Usually, Pradas celebrates by watching bonfires burn and people jump the fires where she lives in Zaragoza, Spain, she told Religion News Service in an email.
This year, with those gatherings cancelled by the continuing pandemic, the Wiccan witch said she’ll probably enjoy the sunrise from her rooftop with some tea and cherry cake. Dandelion tea is her favourite — she picks the flowers and dries them herself, brews them with lavender and dried peach and sweetens the drink with honey.
She’s shared recipes for cherry sun cake and for lavender and orange iced tea on Instagram in collaboration with another popular account, Wiccan Cuisine.
“I always feel that this day has a buzzing energy attached to it,” Pradas said.
The sabbats — the eight major holidays celebrated by Wiccans, witches and other pagans — are tied to the seasons, and their celebrations, like any holiday, often spotlight seasonal foods.
The summer solstice, celebrated this year on Sunday (June 20) in the Northern Hemisphere, is no different.
“It’s one of my favourite holidays because it’s like pure celebration,” said Deborah Blake, an eclectic witch and leader of the Blue Moon Circle in upstate New York.
Also known as Litha or Midsummer, the summer solstice is the longest day and shortest night of the year. It’s a celebration “of the sun, of fire, and of the bounty of the land,” Blake explained in her book, “ Midsummer: Rituals, Recipes and Lore for Litha.”
It’s a day when some pagans believe the veil between this world and the faerie world is thinnest — think Shakespeare’s “A Midsummer Night’s Dream,” she said.
It’s also a good celebration to share with friends who aren’t “witchy,” she noted. The first day of summer was and is celebrated by people all over the world as a time to take a break during the easy days between planting and harvest.
“After we’ve survived this last year, we definitely all deserve some sort of a feast,” Blake said.
Many pagans celebrate the summer solstice alone or in groups by being outside and building bonfires, according to the author.
Sometimes — like last year, when her circle was too fried by the pandemic to focus on ritual and simply thrilled to be together safely — “we actually have a ritual where we don’t celebrate anything more formal than joy,” she said.
The fact that many in the United States have been vaccinated against COVID-19 and that the Centres for Disease Control and Prevention has loosened guidance for gatherings and mask-wearing are likely to add an “extra layer of meaning” to this year’s celebrations, she said.
But, Blake said, “We basically say the ritual is just an excuse for the feast. The spiritual stuff is great, but who brought dessert?”
For any sabbat, featured foods should use ingredients in season wherever people are celebrating, she said. At the summer solstice, that might be tomatoes, strawberries or peaches.
She likes to make a colourful salsa or a salad with sunflower seeds and fresh herbs, which are traditionally collected at the summer solstice — anything bright and full of energy, just like the day.
Many people also drink mead, or honey wine, as part of their celebration because bees, associated with sweetness and abundance, are a symbol of the sabbat.
And if there’s a bonfire, there’d better be s’mores, she said, laughing.
Even if you take the pagan Wheel of the Year out of the equation, “food is just the most natural thing in the world, so of course it’s incorporated in virtually every celebration we have,” said Gwion Raven, a kitchen witch and author of “ The Magick of Food: Rituals, Offerings & Why We Eat Together.”
To Raven, a spicy berry salsa — which he serves alongside boar tacos to celebrate Bacchus, the Roman god of agriculture and wine — screams summer solstice. It combines the cool refreshment of seasonal fruit like blueberries and raspberries with the heat of a jalapeño.
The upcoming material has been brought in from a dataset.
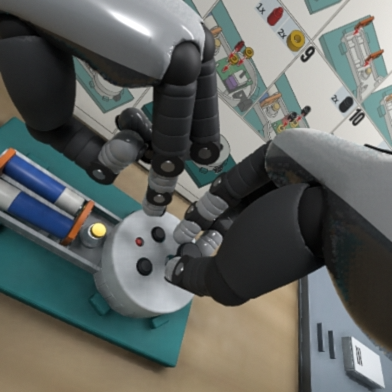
“Throw it on tacos or whatever else you want to eat with it, and know that in that very dish you’re holding the height of summer and the recognition of the dark winter that is to come,” he said.
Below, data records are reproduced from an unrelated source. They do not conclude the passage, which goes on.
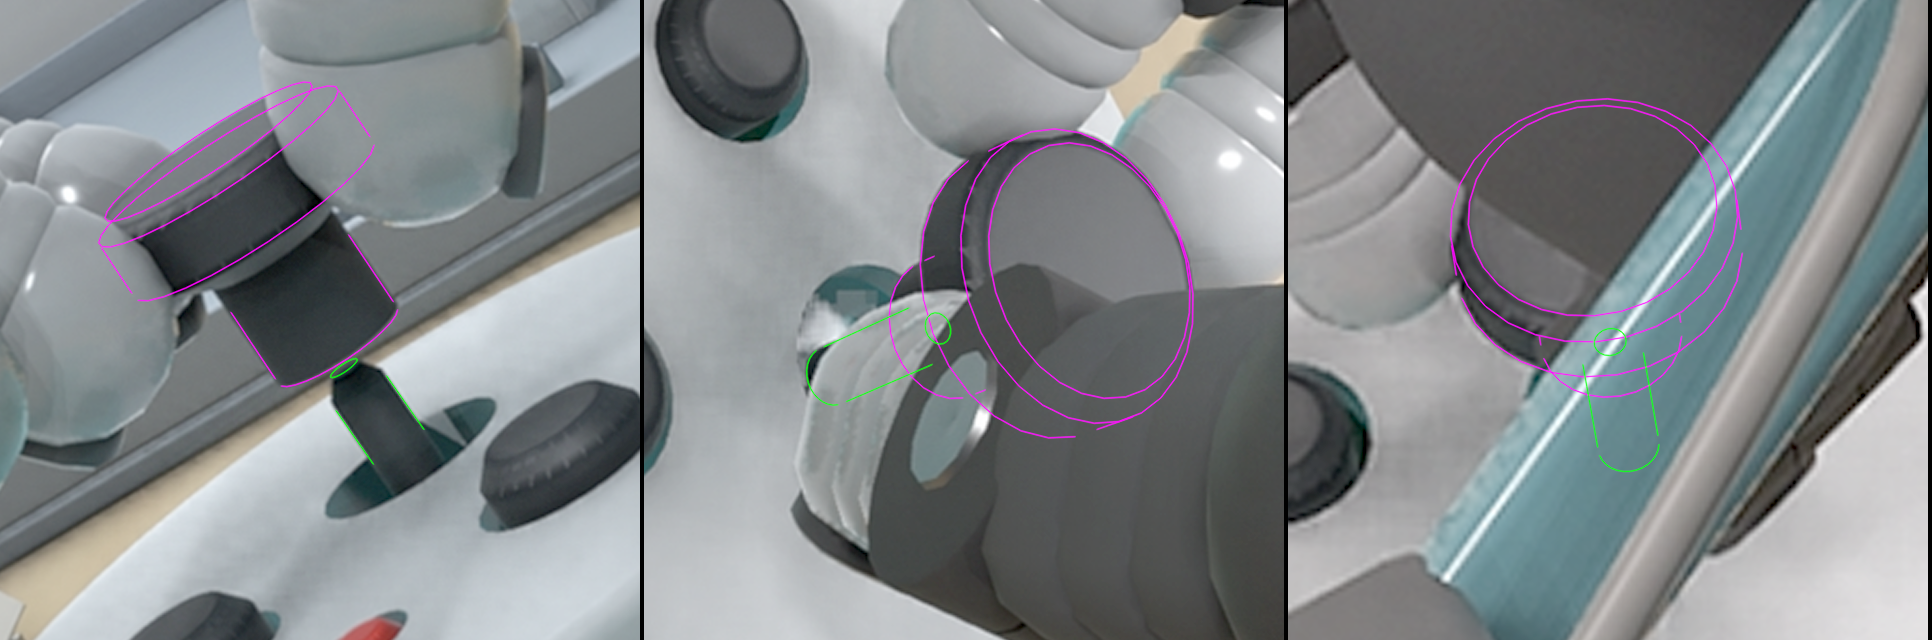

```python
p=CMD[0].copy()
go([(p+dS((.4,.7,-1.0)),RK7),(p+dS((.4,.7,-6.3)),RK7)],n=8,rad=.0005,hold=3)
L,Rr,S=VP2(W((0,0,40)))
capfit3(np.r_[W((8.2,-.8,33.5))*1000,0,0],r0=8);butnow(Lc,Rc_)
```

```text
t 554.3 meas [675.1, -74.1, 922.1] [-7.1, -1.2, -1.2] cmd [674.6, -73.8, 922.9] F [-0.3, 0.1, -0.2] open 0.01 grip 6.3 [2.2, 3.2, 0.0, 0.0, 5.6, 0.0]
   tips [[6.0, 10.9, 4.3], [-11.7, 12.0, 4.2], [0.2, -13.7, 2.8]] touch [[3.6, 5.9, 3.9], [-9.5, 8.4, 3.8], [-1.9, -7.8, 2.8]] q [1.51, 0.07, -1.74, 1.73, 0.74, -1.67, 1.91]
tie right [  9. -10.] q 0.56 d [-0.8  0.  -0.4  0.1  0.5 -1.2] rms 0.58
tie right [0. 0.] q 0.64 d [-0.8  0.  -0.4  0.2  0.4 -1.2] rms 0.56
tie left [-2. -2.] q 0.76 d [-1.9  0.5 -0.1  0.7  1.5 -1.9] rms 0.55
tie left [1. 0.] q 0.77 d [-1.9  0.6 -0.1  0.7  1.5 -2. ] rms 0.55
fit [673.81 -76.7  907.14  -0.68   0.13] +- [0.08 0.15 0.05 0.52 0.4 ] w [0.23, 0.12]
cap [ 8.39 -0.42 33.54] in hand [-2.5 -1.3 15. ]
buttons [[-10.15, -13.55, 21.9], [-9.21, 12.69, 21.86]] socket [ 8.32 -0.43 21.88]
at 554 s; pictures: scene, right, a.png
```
For pagans, celebrating with a meal is as spiritual as it is natural.
Some, like Raven, practice kitchen witchery, the daily spiritual practice of making magick in the kitchen, a place where the four elements — fire, water, earth and air — come together. An Instapot becomes a cauldron and a wooden spoon, a wand, he said.
“You’re cooking something that will have an impact on the way somebody moves through the world — super magickal,” he said.
For many pagans, spirituality is tied to nature, and eating local seasonal foods connects them to the earth and with a specific time and place, according to the author.
Many rituals also end with a meal, he said, partly because it’s grounding after the hungry-making work of magick. But there’s also magick in community, in gathering together with others and socializing.
Plus, Raven said, “The real key to all ritual, to all food celebrations, is that we’re saying this moment at this time of year is sacred and holy, because it connects us to something — the height of summer, our power, the fullness of life, all those wonderful things that we connect with summer — and these foods remind me of that.”